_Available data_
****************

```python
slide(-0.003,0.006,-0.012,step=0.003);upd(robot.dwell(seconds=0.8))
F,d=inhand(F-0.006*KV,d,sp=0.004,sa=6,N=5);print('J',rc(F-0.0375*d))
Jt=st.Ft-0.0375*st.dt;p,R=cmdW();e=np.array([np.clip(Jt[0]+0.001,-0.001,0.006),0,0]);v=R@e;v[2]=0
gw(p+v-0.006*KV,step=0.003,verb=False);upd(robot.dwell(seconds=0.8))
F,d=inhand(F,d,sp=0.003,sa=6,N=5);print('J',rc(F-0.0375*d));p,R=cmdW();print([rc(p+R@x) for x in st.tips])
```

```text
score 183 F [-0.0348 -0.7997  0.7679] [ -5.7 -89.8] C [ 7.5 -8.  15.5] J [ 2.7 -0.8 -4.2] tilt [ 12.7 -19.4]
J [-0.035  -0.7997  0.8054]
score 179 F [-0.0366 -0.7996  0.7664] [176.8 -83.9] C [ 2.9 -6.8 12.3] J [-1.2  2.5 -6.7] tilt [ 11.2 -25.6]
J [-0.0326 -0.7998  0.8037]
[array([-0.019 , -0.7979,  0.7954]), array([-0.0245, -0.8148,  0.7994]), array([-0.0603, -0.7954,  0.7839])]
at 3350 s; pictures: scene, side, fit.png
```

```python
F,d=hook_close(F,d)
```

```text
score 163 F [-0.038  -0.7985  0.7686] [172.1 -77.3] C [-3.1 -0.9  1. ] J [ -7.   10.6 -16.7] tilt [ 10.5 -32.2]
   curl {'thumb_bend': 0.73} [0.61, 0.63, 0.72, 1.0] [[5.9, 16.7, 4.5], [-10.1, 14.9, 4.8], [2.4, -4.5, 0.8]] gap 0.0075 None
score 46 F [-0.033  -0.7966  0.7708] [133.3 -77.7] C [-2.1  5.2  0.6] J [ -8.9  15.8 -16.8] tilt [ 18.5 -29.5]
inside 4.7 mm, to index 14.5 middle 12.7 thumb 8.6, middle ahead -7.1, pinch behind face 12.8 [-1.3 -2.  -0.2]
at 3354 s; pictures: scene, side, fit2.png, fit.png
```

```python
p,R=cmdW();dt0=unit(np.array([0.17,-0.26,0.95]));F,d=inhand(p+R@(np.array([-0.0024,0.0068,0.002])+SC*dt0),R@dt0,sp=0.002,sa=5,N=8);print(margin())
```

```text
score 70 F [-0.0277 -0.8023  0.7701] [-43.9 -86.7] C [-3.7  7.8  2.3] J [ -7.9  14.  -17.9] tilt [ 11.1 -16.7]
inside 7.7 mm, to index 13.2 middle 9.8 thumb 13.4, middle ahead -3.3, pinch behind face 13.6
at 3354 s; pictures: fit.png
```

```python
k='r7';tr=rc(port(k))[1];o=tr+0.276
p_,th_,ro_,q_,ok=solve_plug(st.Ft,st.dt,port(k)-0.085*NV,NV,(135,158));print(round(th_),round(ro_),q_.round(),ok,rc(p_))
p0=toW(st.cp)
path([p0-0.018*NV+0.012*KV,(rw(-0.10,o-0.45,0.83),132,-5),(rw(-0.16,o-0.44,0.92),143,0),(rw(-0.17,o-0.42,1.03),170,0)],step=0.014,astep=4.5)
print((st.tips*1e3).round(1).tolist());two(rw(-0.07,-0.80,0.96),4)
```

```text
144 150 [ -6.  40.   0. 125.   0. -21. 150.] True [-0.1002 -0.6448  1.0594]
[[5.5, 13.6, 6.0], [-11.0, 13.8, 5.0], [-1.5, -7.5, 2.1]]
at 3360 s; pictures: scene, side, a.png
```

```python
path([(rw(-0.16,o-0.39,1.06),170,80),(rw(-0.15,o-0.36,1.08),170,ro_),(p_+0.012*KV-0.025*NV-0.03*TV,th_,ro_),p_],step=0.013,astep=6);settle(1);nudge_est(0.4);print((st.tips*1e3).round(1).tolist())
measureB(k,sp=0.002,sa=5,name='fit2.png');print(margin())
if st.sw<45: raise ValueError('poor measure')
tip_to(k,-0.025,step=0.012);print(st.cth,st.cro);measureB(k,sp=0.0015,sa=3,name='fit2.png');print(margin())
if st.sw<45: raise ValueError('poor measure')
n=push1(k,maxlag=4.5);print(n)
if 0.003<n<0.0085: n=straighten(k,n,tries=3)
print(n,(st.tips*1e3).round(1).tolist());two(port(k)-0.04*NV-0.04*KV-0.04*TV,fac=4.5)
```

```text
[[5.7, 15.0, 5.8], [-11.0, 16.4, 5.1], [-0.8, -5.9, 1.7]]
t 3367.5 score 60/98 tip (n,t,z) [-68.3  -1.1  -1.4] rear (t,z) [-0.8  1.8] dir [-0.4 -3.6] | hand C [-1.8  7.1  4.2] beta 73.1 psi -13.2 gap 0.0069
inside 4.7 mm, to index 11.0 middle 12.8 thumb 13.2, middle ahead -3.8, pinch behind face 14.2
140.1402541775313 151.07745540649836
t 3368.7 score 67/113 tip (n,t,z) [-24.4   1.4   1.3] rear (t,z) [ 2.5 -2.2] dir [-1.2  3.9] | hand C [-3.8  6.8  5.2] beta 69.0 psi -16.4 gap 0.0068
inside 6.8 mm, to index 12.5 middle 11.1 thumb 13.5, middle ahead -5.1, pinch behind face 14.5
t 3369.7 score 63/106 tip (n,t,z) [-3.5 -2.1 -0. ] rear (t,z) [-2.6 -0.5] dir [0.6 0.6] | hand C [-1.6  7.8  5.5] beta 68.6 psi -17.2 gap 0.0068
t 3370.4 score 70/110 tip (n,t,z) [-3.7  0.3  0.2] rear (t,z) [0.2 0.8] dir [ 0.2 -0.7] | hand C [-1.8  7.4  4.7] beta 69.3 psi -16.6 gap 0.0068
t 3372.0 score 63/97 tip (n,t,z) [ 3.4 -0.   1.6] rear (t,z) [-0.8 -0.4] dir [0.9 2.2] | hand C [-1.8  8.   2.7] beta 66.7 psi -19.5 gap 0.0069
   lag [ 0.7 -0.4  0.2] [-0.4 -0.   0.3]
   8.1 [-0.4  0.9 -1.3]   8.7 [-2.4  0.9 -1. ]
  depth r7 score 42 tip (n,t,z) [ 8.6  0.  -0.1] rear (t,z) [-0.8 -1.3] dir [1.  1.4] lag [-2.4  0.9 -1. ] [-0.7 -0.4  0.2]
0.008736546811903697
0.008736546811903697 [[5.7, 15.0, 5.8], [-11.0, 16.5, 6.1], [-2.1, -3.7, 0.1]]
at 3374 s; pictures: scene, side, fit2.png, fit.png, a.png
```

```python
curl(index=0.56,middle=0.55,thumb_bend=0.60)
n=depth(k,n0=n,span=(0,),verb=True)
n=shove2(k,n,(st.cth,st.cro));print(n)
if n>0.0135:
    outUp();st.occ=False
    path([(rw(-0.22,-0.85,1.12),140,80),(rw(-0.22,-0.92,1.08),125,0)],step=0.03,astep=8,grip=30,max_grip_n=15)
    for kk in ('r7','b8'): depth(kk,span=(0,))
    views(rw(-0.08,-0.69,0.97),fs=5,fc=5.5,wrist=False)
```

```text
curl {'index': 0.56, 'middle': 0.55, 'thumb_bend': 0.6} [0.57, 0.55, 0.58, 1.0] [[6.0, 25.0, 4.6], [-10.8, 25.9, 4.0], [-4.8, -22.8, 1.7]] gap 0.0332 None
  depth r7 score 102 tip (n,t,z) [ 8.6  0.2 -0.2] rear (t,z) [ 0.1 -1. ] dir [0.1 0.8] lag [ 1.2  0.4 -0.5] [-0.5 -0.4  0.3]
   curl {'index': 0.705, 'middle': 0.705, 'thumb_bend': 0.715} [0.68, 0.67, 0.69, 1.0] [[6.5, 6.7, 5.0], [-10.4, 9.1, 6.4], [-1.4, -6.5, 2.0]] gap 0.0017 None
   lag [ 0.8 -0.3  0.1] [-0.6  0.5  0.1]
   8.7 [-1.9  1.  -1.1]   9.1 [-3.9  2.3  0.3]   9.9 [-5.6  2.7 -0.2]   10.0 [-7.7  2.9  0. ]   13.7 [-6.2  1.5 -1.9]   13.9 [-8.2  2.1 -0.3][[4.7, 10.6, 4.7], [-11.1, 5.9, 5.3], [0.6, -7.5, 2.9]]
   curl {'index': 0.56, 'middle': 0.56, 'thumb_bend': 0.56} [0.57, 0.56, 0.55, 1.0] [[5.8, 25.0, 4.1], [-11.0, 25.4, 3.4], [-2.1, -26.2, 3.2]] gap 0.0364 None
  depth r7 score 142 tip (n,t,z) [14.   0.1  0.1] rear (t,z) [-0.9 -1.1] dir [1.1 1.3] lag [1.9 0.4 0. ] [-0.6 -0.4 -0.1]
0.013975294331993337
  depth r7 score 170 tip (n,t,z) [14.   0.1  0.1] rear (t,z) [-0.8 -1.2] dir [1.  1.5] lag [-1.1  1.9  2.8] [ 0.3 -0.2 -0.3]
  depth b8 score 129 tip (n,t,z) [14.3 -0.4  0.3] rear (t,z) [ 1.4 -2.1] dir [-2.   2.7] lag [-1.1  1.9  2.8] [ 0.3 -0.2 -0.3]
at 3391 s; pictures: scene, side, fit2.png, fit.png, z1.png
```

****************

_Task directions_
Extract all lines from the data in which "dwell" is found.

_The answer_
slide(-0.003,0.006,-0.012,step=0.003);upd(robot.dwell(seconds=0.8))
gw(p+v-0.006*KV,step=0.003,verb=False);upd(robot.dwell(seconds=0.8))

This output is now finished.